What were the problems we were trying to solve with it?

  • We weren’t seeing as much exploration as we expected on our free tier. It was mostly really small companies that had no intention to graduate. (This makes a lot of sense. There’s always more urgency when you know $$ is on the line.)
  • As a result, not many companies converted from free to paid. You could argue we didn’t give this enough time (time for our smaller customers to grow into companies that could benefit from our paid users). But ain’t nobody got time for that (to justify a PLG strategy at least).

The hypothesis

Removing the free tier will improve our trial conversion rate. 

The results

It’s not often that you get very clear results from running an experiment. We did. Not to say there weren’t any negative reactions from removing our free tier, but we felt that for the time being, the positives outweighed the negatives. 

The good

  • We got to talk and learn from our prospects more. This allowed us to properly qualify product-solution fit. It also meant we got the chance to show off our awesome customer support.

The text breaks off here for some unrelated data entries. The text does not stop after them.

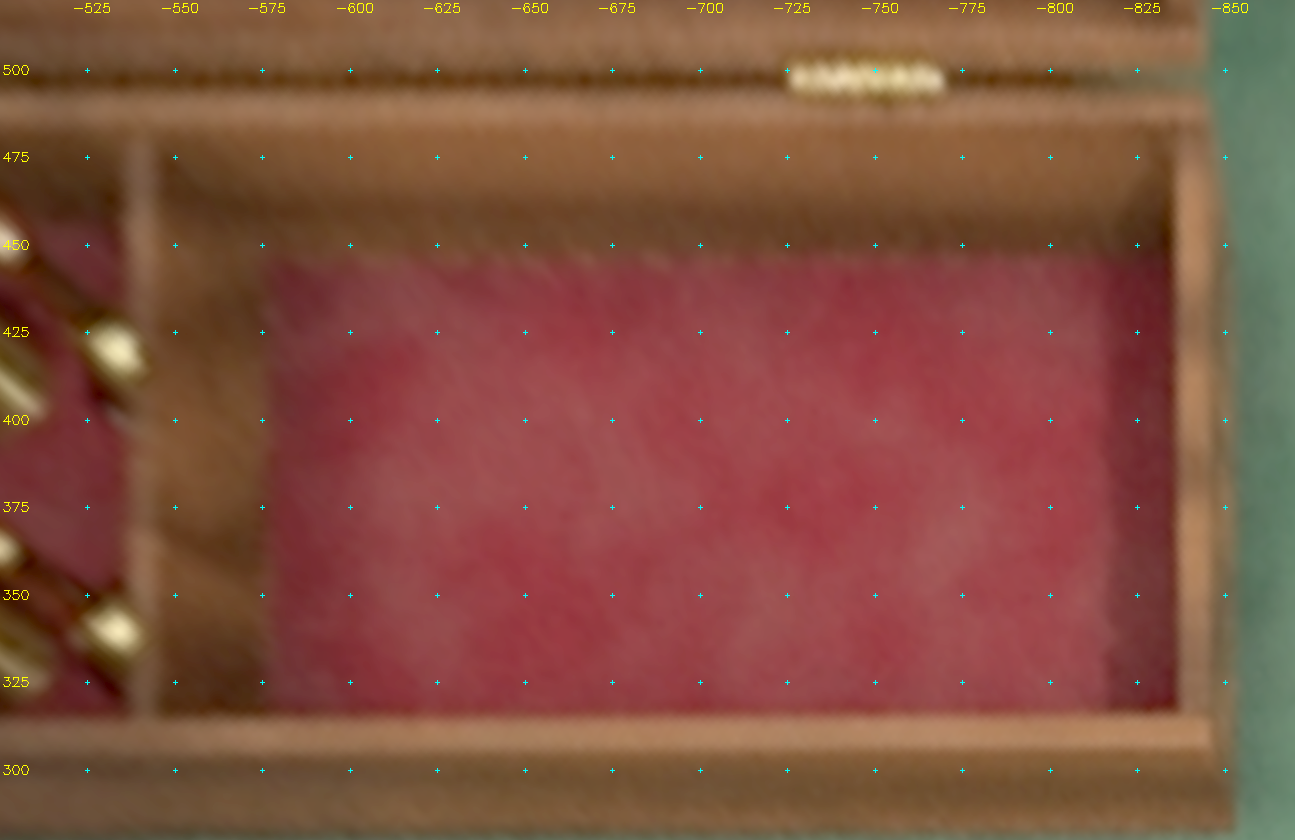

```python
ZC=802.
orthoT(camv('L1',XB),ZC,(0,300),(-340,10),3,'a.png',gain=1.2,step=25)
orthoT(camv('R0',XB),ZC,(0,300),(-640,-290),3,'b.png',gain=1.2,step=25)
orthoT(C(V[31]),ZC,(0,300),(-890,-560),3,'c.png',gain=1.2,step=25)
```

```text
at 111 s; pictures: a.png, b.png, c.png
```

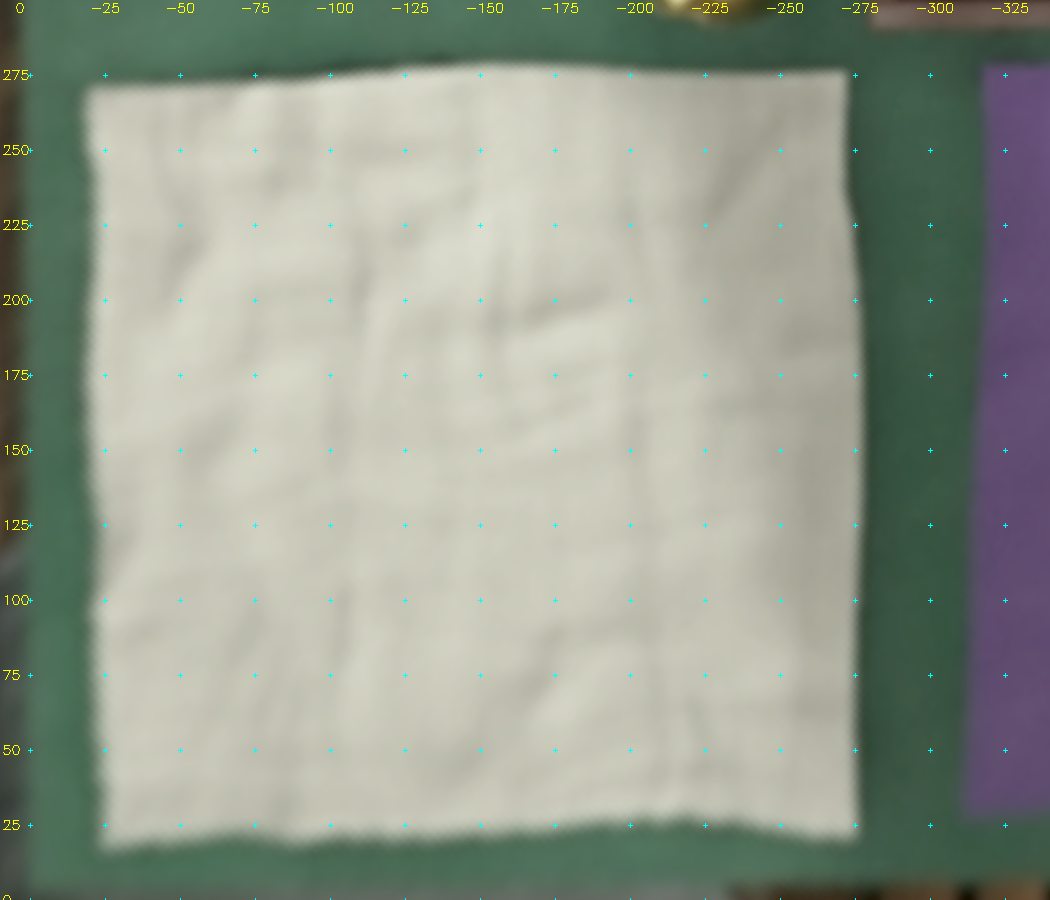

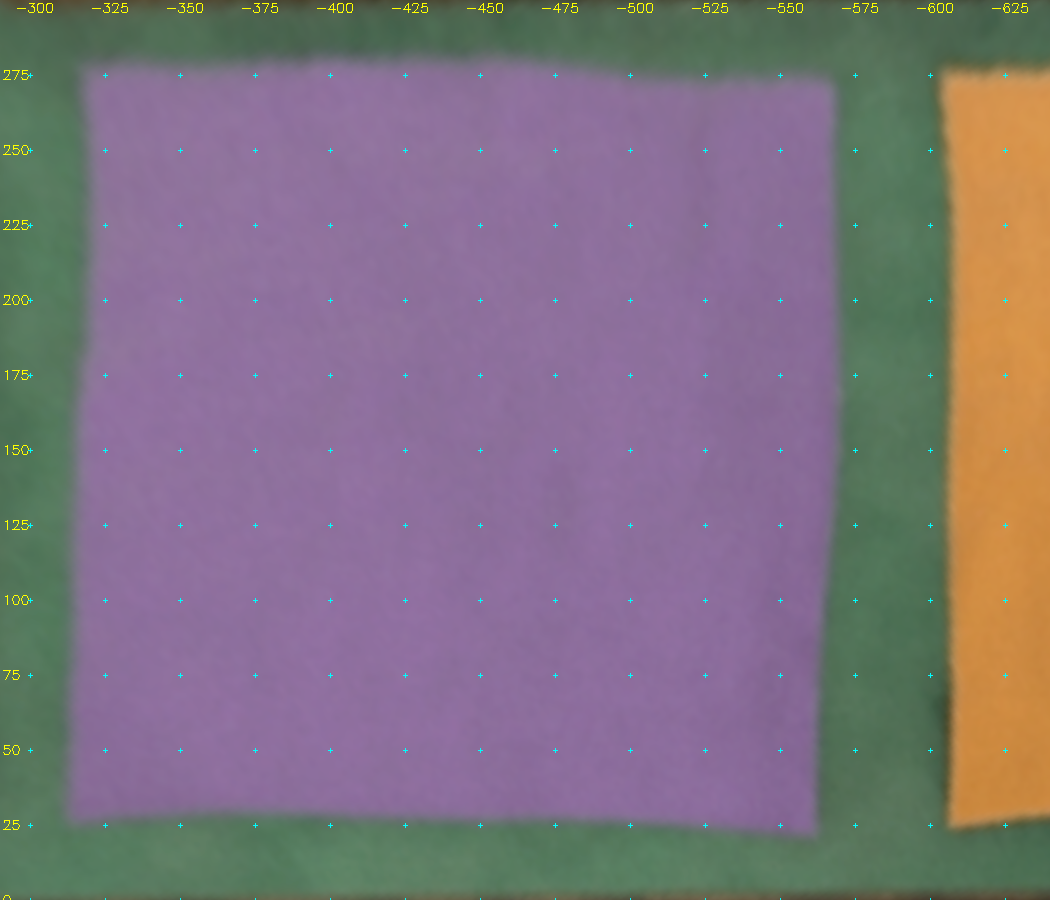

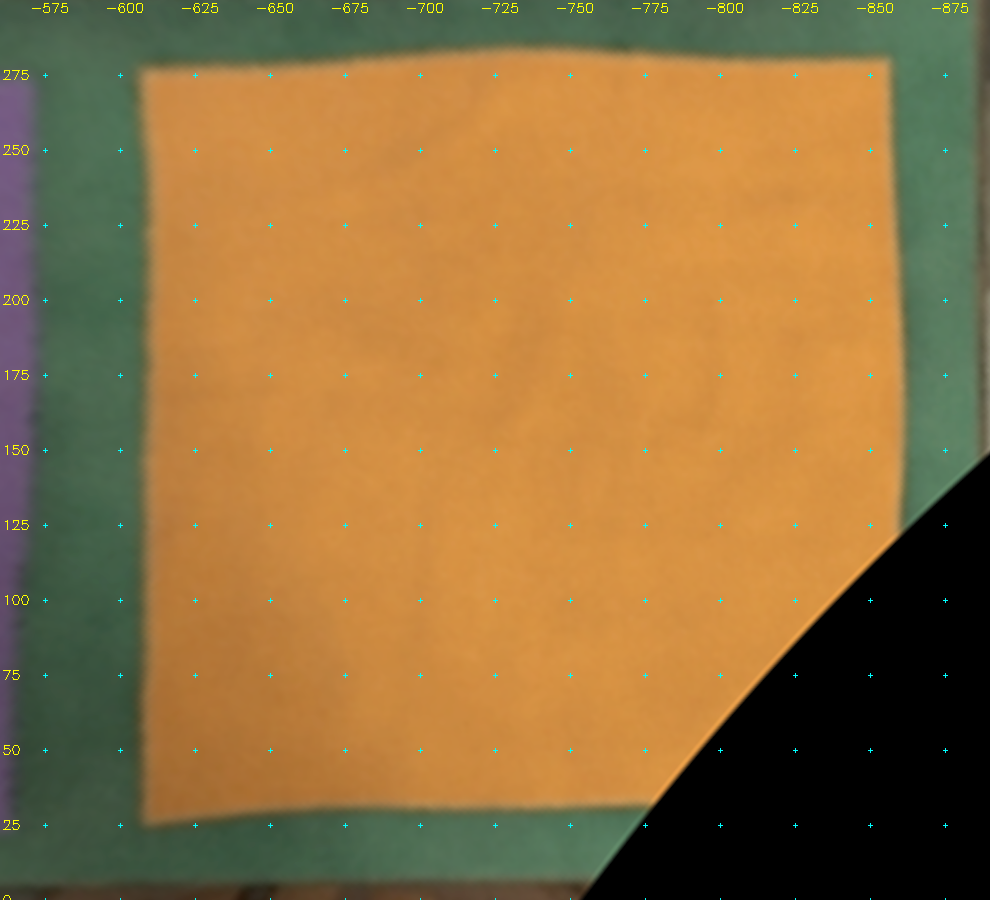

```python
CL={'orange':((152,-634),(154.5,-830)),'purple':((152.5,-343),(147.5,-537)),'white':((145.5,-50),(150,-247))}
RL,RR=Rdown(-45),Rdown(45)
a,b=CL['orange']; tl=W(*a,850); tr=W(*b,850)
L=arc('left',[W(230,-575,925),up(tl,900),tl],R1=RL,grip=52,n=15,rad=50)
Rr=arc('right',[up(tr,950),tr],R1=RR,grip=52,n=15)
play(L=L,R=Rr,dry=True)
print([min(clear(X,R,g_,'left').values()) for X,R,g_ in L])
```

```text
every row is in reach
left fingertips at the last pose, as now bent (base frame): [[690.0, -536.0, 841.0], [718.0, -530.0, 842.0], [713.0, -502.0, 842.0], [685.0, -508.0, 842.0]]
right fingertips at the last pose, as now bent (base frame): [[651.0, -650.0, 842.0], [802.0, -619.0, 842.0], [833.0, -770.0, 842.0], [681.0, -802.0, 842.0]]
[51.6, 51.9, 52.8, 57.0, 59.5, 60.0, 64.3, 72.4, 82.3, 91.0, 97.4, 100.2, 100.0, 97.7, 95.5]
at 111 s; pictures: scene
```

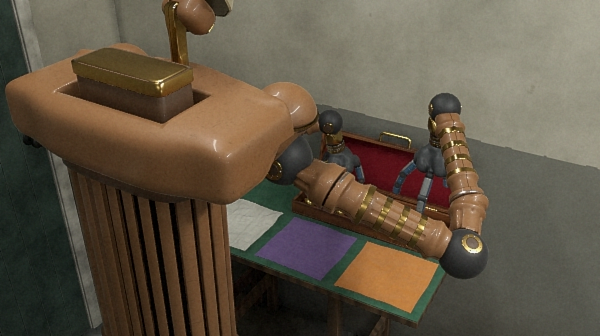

Note: From my POV, if you’re looking to take something away from this experiment, this might be it. Too many companies (especially pre-PMF) get infatuated by the promise of PLG they’ve seen work so well with other products. What they forget is that those products (Loom, Figma, and the like) are mature companies that have achieved scale. They know their customers and they know the mechanisms that work to convert them. If your company isn’t there, then don’t pretend it is. There are many other things you can replicate, but this is not one of them. 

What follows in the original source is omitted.